The Bobbsey Twins at Oxford, or Kat on vacation?

Since I am a bibliophile, I idly planned a “literary vacation” in London.  Will I go sight-seeing?  Well… maybe.  Buckingham Palace? No, no, no.  Westminster Abbey?  God, no. I saw the wedding of William and Kate, though.

No, I don’t do much of anything when I visit cities.  My plans? I’M AN AMERICAN ON VACATION.  I’m going shopping.  Then I’ll sit in a tearoom and rest my feet, like the middle-aged heroine of a Monica Dickens novel.

My other plans are literary.  There are a couple of bookish things to do:   Visit the Dickens Museum (£8.00). Go on a Dickens walk (£10.)  Go to a bookstore (God knows how many £.).

Now I did make one solid literary plan.  I excitedly decided to go to one event at the Oxford Literary Festival.  Why not?  I love literary festivals.  But here’s the thing:  in the U.S. literary festivals and readings are free.  In the UK you have to pay.

“And that’s why America is a better country,” my husband said.  “Literature is free.”

“Only in a literary sense.”  It didn’t make sense, but I said it.

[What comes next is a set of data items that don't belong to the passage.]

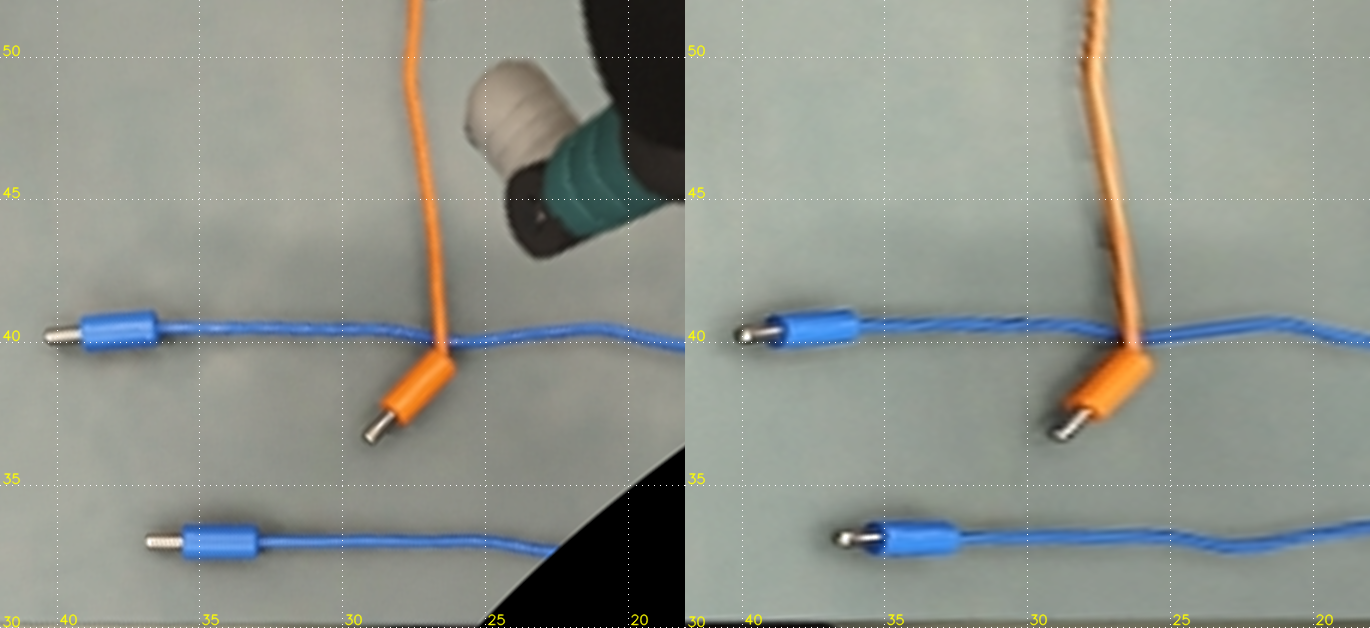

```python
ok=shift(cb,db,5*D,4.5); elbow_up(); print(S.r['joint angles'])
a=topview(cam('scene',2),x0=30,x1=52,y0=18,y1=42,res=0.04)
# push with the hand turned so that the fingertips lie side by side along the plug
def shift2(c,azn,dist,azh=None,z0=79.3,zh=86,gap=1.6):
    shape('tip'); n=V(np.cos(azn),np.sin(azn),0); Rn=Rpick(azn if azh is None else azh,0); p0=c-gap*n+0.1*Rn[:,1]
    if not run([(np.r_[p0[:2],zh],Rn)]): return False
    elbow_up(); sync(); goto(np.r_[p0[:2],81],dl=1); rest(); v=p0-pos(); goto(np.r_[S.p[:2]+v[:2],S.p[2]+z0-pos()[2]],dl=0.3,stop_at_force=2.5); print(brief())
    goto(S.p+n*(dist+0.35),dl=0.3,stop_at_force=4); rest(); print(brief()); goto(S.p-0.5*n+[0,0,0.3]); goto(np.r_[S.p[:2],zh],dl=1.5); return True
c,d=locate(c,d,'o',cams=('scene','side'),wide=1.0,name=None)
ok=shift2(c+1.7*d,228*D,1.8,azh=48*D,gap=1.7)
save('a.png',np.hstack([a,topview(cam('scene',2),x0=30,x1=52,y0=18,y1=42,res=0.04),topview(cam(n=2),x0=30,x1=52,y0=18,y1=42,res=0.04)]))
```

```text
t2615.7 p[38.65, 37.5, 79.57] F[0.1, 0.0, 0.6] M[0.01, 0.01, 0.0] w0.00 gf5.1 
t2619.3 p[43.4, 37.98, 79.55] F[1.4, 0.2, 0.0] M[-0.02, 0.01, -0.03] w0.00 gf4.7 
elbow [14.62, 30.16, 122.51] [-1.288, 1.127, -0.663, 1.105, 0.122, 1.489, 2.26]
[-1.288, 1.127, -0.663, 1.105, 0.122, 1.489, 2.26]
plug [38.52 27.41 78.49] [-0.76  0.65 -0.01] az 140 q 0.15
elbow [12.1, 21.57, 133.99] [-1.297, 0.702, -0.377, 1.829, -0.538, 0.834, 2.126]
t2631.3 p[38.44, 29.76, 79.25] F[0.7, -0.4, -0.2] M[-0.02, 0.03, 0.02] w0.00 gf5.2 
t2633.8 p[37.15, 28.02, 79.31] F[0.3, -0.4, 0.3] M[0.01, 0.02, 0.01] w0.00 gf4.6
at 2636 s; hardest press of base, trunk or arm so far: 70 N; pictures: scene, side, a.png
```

Here’s the thing.  If you go to a reading at Prairie Lights, it’s free.  If you go to a book festival, it’s free.  We’ve seen (for free) over the years:  Borges, Updike, Jane Smiley, Sherman Alexie, Nathan Englander, Joy Williams, Joyce Carol Oates (twice), Toni Morrison (twice), Derek Walcott, Grace Paley, Karen Thompson Walker, David Malouf, Galway Kinnell, Tom Wolfe, Marge Piercy, Jill McCorkle, Susan Choi, Margaret Atwood, and…I can’t begin to list them.

So, all right, I spent £11 for a ticket to an event in Oxford, and getting there will be a hassle.  I’ll get up at dawn.  I never do anything at dawn, though. It will cost me £24.10 to get to Oxford on the train, and then “the station is a 20-minute walk or five-minute taxi-drive from the festival. There is a taxi rank at the station.”  OK, so the taxi will cost…

So I’m doing all that to hear a writer talk for one hour!

Suppose I go see two more writers (though I haven’t heard of most of them).  Well, okay, so then I’ll pay $55.22 if I go to three events.  But my mind wanders at readings and interviews, so is it worth it?  One minute I’m listening, and the next I’m wondering if I can find a really good cup of coffee (not something ghastly in an urn, as one so often gets at university events).

So I’ll be paying $100, more really, and I should probably be touring London instead.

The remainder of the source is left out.